Maneki vient se lover contre moi. Il est tout ce qui me reste de Juliette. La seule chose dont je n’ai pas pu me débarrasser. Après tout, il n’y était pour rien. Il a hérité de ce nom à cause de cet amour immodéré de Juliette pour le Japon. Et pourtant lui non plus n’est pas japonais. Mais Juliette avait décidé: ce serait Maneki, comme les chats porte-bonheur qu’on trouve à l’entrée des magasins ou des restaurants asiatiques. À l’époque, nous coulions ce qui me semblait être des jours heureux, rythmé entre travail, weekend à la campagne, soirées entre amis et siestes crapuleuses. Elle me rassurait par sa simple présence, demain me semblait plus facile. J’espérais ces moments éternels. Néanmoins, il m’avait fallu du temps pour laisser aller mes sentiments vis-à-vis d’elle, et faire tomber ma carapace. Notre histoire dura deux ans, sans cris, sans conflits. Et puis je suis rentré un soir, et j’ai trouvé l’appartement vidé de moitié. Elle était partie aussi vite qu’elle était entrée dans ma vie. En souvenir de cette union, elle ne m’avait laissé quelques cheveux au fond du lavabo et une terrible sensation de solitude. Je ne comprenais alorsni son départ, ni ses attentes. Elle m’avait mis devant le fait accompli. Notre histoire s’arrêtait là. Je n’avais probablement pas su l’écouter, ou pas voulu, tout simplement. Comme dans les films romantiques, elle avait voulu rajouter une touche de mélodrame et avait accroché au collier de la pauvre bête un message: « Il te portera bonheur. Désolé. J. ». Et Maneki avait passé le reste de la journée à essayer de se débarrasser de ce bout de papier. Je n’ai donc pu garder que Maneki.

J’allume une nouvelle cigarette. Après son départ, je ne voulais pas entendre parler du Japon, encore moins de Juliette. Un an et demi s’était écoulé et cette colère sourde en moi ne s’était jamais vraiment éteinte. Je lui en voulais d’être partie. Plusieurs fois, elle avait tenté d’expliquer son geste dans des lettres. Et ses raisons ne tenaient pas debout. Elles étaient irrecevables à mes yeux.

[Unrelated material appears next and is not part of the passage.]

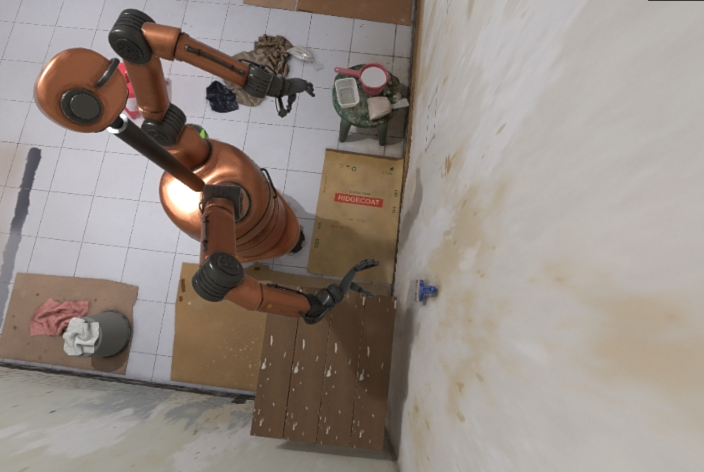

Mais c’était son choix, et je n’allais pas aller contre sa volonté. Et même si j’avais voulu, je n’aurais rien pu sauver. Je brûlais toute sa correspondance au fond d’un saladier. Et dans une dernière mesquinerie, pour la punir de m’avoir laissé, je lui répondais par mon silence le plus absolu.

Et voilà, Juliette est à nouveau de retour dans ma vie, derrière cette carte, cachée dans le paysage du Fujiyama. Comme une tache d’encre indélébile dans mon esprit. L’odeur de son parfum m’envahit, et des images remontent à la surface, des sensations douces et agréables. Son rire emplit ma tête. Et le fantôme de Juliette traverse l’appartement, sa serviette de bain nouée au-dessus de sa poitrine, ses cheveux en chignon, laissant flotter derrière elle l’odeur de son gel douche si chimiquement délicieux, parfum noix de coco. Me rappelant au présent, Maneki tape avec sa patte sur la carte, comme pour me demander de la lire. Il est inutile de repousser encore un peu plus loin l’échéance.

Je retourne la carte, prêt à affronter cette lecture difficile. Comme dans les mangas, le marteau de 1000 tonnes me tombe dessus par surprise. Mes yeux parcourent chaque ligne, et je me sens de plus en plus bête au fur et mesure. Au fond de mon cœur, j’espérais toujours un signe d’elle. Je me sens stupide. Arrivé à la fin de la carte, je souris. Je me lève et me dirige vers la cuisine. J’accroche la carte au frigo, effleurant du doigt le Fujiyama. Leur budget publicité doit être conséquent pour se payer de si belles cartes postales. Je me promets, ne serait-ce que pour le trouble que m’a procuré cette carte, d’aller dîner un soir dans ce restaurant qui vient d’ouvrir dans le quartier. Cette non-aventure m’a fait ouvrir les yeux sur les histoires d’amour. Quand elles ne sont plus, il faut savoir tourner la page.